Can the frontier between countries and the experience of it be gendered? Absolutely!

Nations worldwide have increased the militarisation of their borders as a response to migrants fleeing the consequences of globalisation, global warming, and armed conflict. Yet, international frontiers across the world vary significantly. From jungles and deserts to paved streets and fenced facilities, no border is the same. Similarly, the experiences of migrants attempting to cross them differ based on where the migrants are from and where they are going. In many cases, these invented frontiers are strategically used to deter any illegal entry. And in this context, the borders become tools of boundary enforcement and a strategic slayer of border crossers.

This process of differentiating who may or may not cross the border(s) increases the insecurities and vulnerabilities of those migrants exposed to them. Any individual faces the likelihood of robbery, assault, extortion, or even death while crossing international frontiers and that is irrespective of one’s gender identity. Yet, the sexualised nature of the violence that women migrants suffer makes it a gendered issue. According to some estimates, between 80% and 90% of women who attempt to cross the Mexico-United States border undocumented suffer sexual assault. On the Colombian­-Venezuelan border or across European frontiers, the situation is equally worrying, if not worse. 

Not only are women and girls victims of sexual assault while crossing, but they’re also at risk of human trafficking and sexual exploitation within the borderland areas.
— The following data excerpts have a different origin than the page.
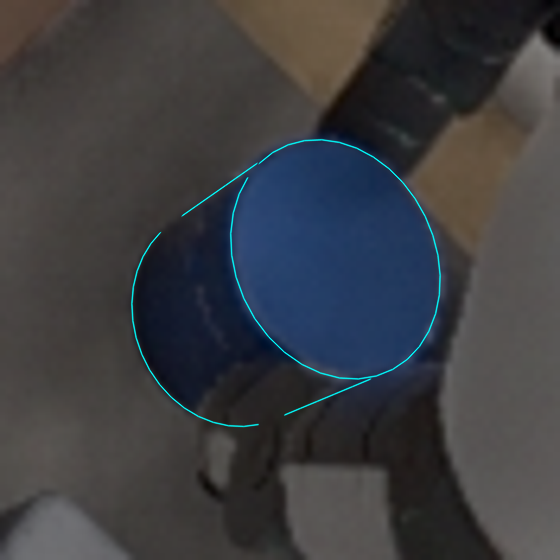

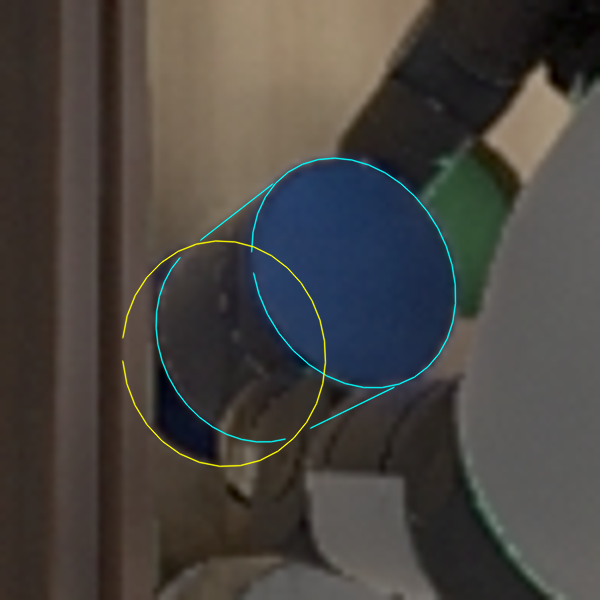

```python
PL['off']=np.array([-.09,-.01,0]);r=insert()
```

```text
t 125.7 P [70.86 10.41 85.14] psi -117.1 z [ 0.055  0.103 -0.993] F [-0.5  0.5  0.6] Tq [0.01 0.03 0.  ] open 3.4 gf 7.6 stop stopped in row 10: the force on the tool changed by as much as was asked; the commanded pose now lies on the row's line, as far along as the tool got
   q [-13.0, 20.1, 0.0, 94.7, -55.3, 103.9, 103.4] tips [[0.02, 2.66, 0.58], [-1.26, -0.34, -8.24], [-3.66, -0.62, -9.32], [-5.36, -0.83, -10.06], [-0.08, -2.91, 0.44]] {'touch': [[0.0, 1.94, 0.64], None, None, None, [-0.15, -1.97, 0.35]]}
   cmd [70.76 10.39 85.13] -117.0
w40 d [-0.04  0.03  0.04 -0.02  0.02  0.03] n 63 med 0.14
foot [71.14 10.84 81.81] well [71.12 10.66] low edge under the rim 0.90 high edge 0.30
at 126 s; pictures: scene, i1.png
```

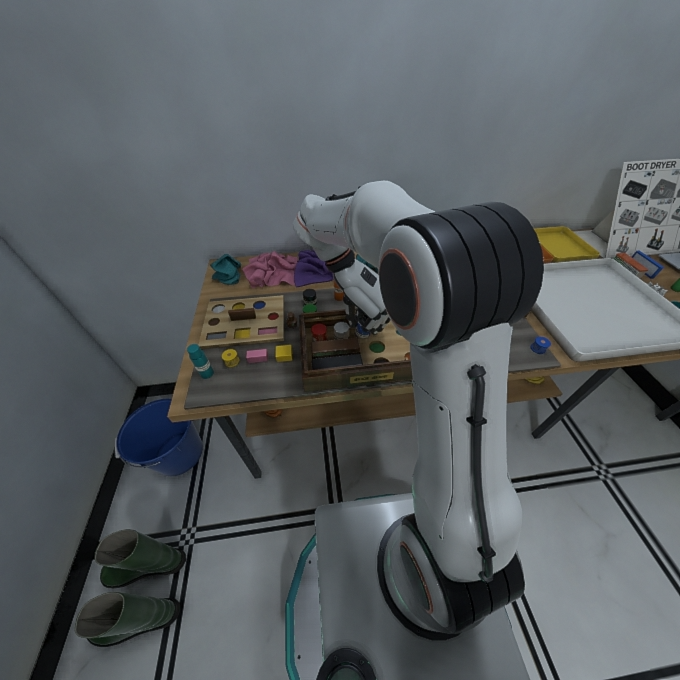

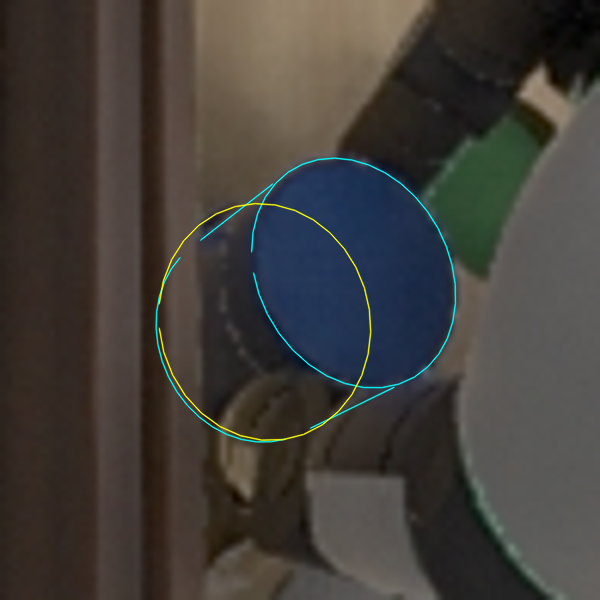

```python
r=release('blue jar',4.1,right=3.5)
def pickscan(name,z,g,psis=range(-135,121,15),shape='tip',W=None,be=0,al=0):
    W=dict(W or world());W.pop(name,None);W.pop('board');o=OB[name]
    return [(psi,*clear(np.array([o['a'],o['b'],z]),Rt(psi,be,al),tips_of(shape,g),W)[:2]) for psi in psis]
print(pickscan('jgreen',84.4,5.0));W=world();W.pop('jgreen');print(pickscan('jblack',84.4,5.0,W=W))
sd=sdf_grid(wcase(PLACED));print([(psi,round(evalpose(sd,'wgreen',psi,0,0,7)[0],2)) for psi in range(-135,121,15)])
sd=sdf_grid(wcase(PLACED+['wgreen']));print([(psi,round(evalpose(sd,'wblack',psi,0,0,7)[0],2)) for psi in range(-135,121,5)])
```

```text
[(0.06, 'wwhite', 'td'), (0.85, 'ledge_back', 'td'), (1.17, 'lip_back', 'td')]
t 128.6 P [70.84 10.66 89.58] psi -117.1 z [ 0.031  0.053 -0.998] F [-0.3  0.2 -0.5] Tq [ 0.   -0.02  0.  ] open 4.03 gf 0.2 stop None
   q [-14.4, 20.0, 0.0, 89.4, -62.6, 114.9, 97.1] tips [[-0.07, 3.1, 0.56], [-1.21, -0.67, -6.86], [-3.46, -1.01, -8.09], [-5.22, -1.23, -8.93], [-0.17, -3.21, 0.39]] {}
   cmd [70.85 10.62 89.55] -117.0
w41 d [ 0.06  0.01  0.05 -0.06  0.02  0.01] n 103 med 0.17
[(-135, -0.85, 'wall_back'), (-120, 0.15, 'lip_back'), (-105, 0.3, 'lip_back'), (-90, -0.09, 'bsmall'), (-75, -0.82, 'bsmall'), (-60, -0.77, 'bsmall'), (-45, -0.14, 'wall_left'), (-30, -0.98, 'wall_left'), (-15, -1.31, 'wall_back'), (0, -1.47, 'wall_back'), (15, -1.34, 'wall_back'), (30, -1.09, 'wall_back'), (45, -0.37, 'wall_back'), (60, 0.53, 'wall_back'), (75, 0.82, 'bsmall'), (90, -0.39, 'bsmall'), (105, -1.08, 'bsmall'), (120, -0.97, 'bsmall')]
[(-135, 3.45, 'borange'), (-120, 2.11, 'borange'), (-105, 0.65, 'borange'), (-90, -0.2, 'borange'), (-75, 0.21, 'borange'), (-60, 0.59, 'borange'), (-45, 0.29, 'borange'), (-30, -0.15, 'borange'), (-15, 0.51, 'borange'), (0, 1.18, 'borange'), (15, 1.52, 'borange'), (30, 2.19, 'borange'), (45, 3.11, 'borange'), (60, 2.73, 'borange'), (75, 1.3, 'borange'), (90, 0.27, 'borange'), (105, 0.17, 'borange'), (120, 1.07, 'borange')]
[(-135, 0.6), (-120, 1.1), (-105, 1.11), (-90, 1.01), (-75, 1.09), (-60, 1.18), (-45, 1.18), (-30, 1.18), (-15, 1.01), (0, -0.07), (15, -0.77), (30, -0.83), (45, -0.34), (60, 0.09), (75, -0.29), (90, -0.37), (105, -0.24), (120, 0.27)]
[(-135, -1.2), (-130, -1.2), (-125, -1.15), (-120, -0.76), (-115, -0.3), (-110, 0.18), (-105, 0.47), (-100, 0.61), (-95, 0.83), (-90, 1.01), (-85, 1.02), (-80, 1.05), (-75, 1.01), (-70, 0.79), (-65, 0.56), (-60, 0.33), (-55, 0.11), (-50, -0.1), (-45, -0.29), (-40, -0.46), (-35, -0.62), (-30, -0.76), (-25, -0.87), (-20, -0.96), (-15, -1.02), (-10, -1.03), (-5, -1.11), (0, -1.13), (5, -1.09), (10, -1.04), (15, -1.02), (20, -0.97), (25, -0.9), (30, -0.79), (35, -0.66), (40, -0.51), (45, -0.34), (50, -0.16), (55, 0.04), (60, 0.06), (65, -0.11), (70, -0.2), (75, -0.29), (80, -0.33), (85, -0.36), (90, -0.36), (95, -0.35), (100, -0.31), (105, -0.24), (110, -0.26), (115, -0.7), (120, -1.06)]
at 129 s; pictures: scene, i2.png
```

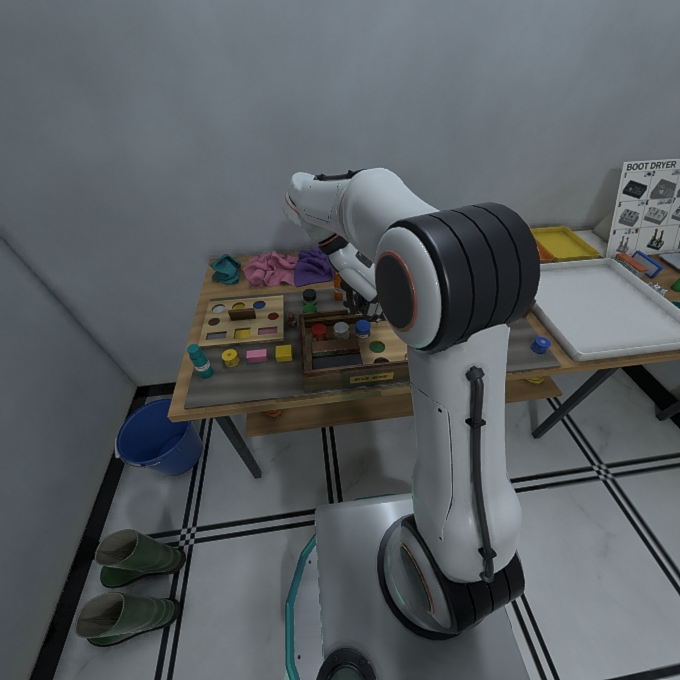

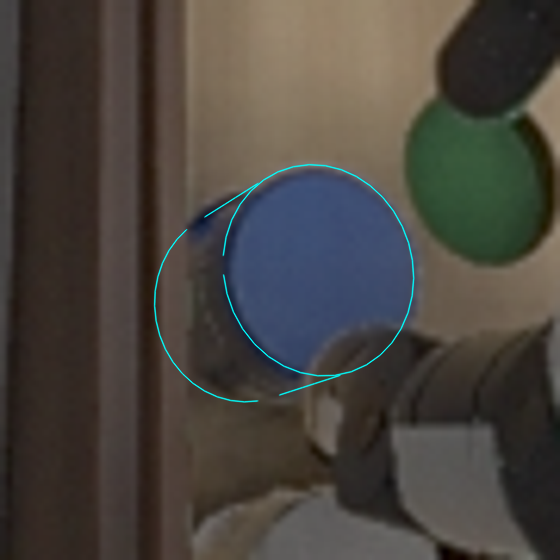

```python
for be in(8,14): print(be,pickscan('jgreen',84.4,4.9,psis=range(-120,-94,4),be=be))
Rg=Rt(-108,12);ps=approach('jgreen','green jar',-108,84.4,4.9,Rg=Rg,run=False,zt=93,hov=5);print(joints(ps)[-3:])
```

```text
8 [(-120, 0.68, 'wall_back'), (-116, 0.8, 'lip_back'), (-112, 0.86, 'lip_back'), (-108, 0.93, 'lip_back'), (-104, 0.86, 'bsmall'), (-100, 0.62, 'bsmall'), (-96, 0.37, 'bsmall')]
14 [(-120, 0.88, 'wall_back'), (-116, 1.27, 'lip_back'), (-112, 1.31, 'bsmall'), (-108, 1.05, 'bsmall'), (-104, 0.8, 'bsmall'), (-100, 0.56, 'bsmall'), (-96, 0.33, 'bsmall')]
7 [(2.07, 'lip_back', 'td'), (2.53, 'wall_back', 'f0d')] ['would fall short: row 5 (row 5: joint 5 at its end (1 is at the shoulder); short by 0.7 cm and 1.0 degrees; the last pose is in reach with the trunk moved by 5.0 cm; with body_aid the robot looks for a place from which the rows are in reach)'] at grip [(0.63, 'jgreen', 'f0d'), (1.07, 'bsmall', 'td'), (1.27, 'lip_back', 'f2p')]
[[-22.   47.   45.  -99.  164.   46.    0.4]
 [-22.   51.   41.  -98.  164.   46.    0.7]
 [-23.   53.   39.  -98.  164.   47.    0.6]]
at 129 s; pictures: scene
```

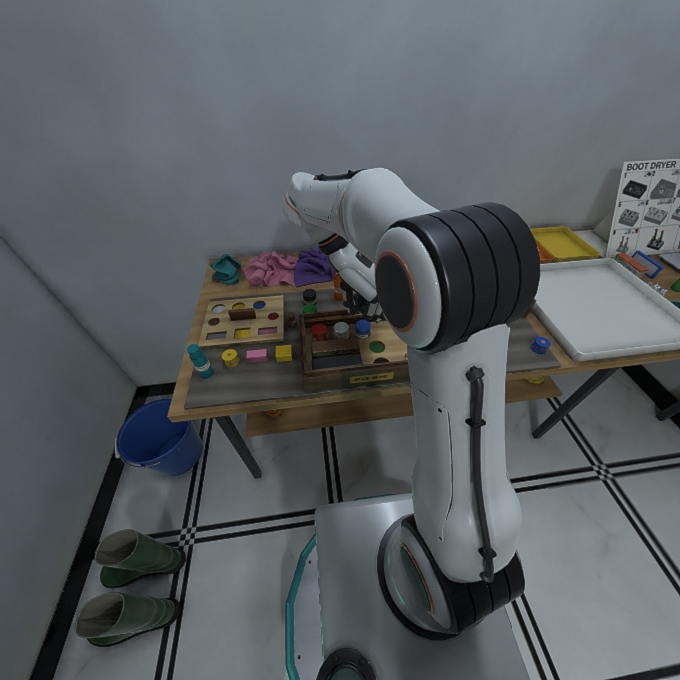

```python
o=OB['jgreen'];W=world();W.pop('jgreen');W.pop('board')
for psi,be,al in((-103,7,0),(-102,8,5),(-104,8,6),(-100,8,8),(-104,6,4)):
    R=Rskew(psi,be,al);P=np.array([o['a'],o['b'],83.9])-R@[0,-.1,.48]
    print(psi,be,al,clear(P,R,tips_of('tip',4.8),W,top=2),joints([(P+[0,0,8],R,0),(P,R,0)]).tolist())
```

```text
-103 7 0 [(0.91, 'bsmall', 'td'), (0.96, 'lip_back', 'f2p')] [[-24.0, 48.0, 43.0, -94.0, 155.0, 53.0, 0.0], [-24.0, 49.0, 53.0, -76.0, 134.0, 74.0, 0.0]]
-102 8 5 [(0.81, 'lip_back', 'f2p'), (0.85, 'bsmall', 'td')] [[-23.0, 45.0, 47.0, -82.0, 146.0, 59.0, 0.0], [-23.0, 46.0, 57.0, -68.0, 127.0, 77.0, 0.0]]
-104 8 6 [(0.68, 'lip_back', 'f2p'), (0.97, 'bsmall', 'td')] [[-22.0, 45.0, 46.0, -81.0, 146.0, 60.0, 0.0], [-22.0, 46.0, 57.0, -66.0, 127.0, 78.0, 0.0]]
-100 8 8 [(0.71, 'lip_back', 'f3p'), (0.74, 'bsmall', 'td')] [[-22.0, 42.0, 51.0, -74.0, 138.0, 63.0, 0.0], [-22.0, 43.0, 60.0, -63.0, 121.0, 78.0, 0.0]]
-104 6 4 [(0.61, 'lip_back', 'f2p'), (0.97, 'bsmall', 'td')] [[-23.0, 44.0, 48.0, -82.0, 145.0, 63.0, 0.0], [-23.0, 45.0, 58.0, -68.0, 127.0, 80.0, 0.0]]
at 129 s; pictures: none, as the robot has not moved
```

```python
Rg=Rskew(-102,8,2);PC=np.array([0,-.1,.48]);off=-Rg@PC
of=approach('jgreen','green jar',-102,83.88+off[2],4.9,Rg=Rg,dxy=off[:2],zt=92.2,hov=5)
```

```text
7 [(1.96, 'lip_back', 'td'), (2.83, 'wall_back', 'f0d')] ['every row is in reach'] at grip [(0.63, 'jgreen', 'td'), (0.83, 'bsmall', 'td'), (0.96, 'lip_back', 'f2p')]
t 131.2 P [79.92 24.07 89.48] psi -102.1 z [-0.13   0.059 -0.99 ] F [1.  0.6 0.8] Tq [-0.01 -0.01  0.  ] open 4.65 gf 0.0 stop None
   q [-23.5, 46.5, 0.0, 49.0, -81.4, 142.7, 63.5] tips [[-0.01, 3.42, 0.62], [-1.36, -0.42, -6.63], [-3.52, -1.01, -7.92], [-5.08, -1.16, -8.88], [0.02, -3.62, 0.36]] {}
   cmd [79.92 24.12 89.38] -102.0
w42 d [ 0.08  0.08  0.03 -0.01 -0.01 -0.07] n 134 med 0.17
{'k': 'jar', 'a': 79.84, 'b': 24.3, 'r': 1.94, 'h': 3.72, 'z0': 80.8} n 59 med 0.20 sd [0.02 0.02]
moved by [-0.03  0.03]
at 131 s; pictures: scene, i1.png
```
All in all, the entire (transiting) journey of women whether inside or outside refugee camps subjects them to abduction, (sexual) violence, and extortion. The risks of these forms of violence increase based on other parts of migrants’ identity such as race, sexual orientation, nationality, or disability – with, for instance, queer people being subjected to far more violence than non-queer persons.   

Even though these specific and gendered forms of danger are painfully common, they continue to remain hidden. This is just as true for illegal migrants and refugees seeking a formal protection status where the current international framework seems to be oblivious to gendered forms of oppression. Lacking basic human rights or protection, women must endure violence and insecurities, in a context where violence is normalised or even expected. Without documents, access to services, or an understanding of the justice system, survivors are left without any recourse. This is further exacerbated by the fear of retribution experienced by survivors should they come forward. Ultimately, this makes migrants more vulnerable to further oppression. And without any means to improve their precarious situation, the perpetration of violence continues unabated.